Writing his commentary in Berlin’s Der Tagesspiegel (In Doubt Against Severity: Thin Evidence, Mzoudi Cannot Be Condemned), Frank Jansen is a bit less vehement. Indeed, he starts out writing “Seldom in the history of German jurisprudence has a court so contradicted itself,” speaking of the glaring contrast between Mzoudi’s being set free and his compatriot el-Motassadeq being condemned to 15 years’ imprisonment on essentially the same charges, on the basis of the same evidence – not counting that late, December 11 submission which turned out to be decisive for Mzoudi. It has dawned on you by now, hasn’t it, dear reader: If Mzoudi could be set free on the basis of that December 11 submission, then the same could happen for el-Motassadeq, this time on appeal. Or on the other hand, as Otto Schily and all his prosecutors all the way down maintain, the appeals courts could overturn Mzoudi’s release and confirm el-Motassadeq’s conviction – most likely on the basis on even more evidence that the American authorities allow to trickle out that shows these gentlemen to be deeply involved with Mohammed Atta after all and/or that show Ramzi Binalshibh’s December 11 evidence to be not credible.

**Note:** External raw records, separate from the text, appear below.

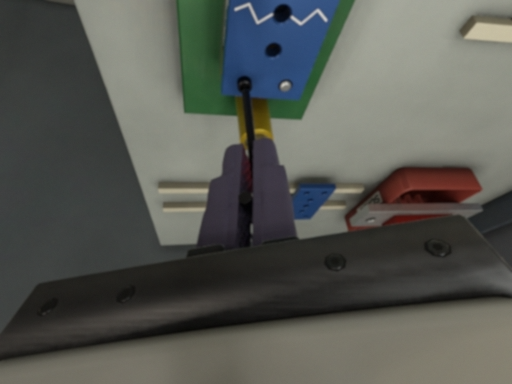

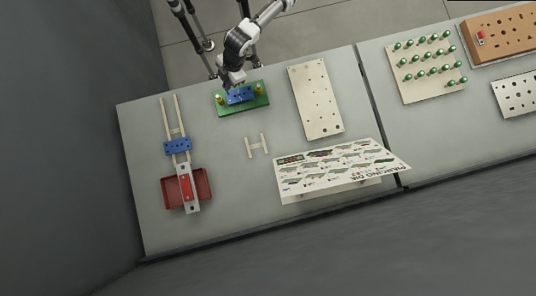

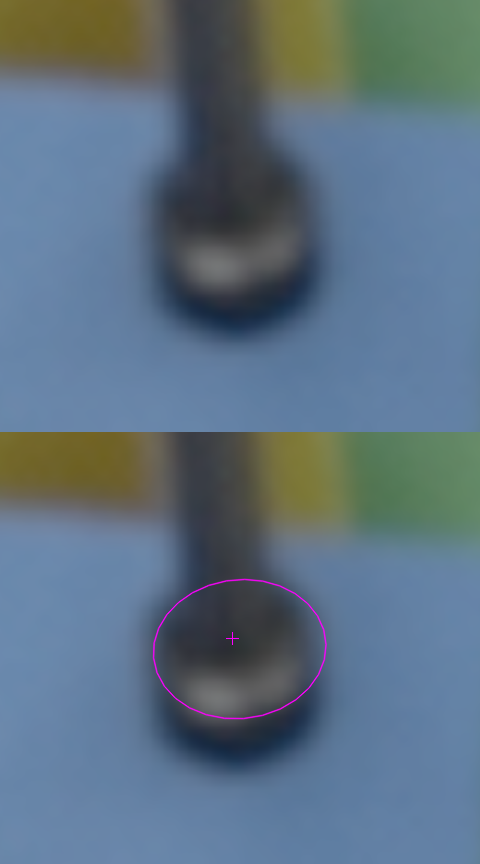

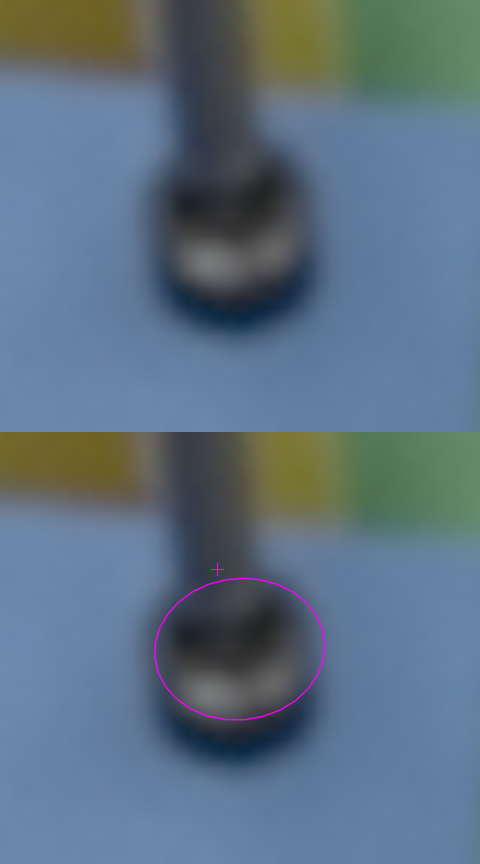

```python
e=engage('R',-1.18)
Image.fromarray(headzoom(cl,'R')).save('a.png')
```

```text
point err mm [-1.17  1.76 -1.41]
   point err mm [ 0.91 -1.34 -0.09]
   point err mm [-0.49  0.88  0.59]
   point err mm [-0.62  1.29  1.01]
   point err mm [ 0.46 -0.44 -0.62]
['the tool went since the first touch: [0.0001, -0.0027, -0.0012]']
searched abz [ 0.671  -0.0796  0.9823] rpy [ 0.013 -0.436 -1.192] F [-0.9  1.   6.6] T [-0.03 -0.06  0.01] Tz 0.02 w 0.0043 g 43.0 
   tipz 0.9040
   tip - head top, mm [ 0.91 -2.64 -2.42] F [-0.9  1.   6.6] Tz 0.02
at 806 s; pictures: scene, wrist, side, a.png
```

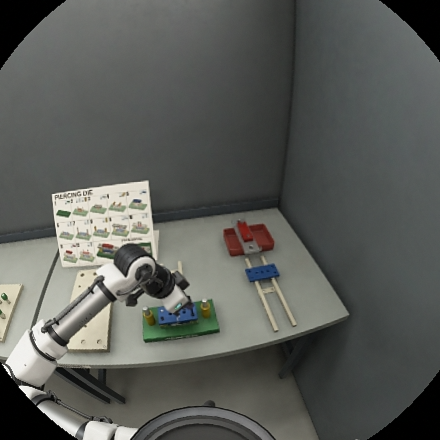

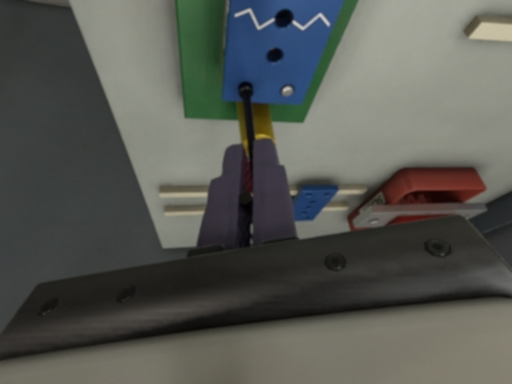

In all, as Jansen points out, the Americans have actually so far merely shot themselves in the foot with their secretive attitude towards releasing the information that they have – they have managed to release just enough to cause the acquittal and release of a suspect whom they would greatly prefer to be locked up behind a German prison’s walls. Maybe they will see the light in time and become rather more forthcoming; as we saw way back in the New York Times article, there are plenty of September 11 victims’ families following proceedings closely, and wishing that they would.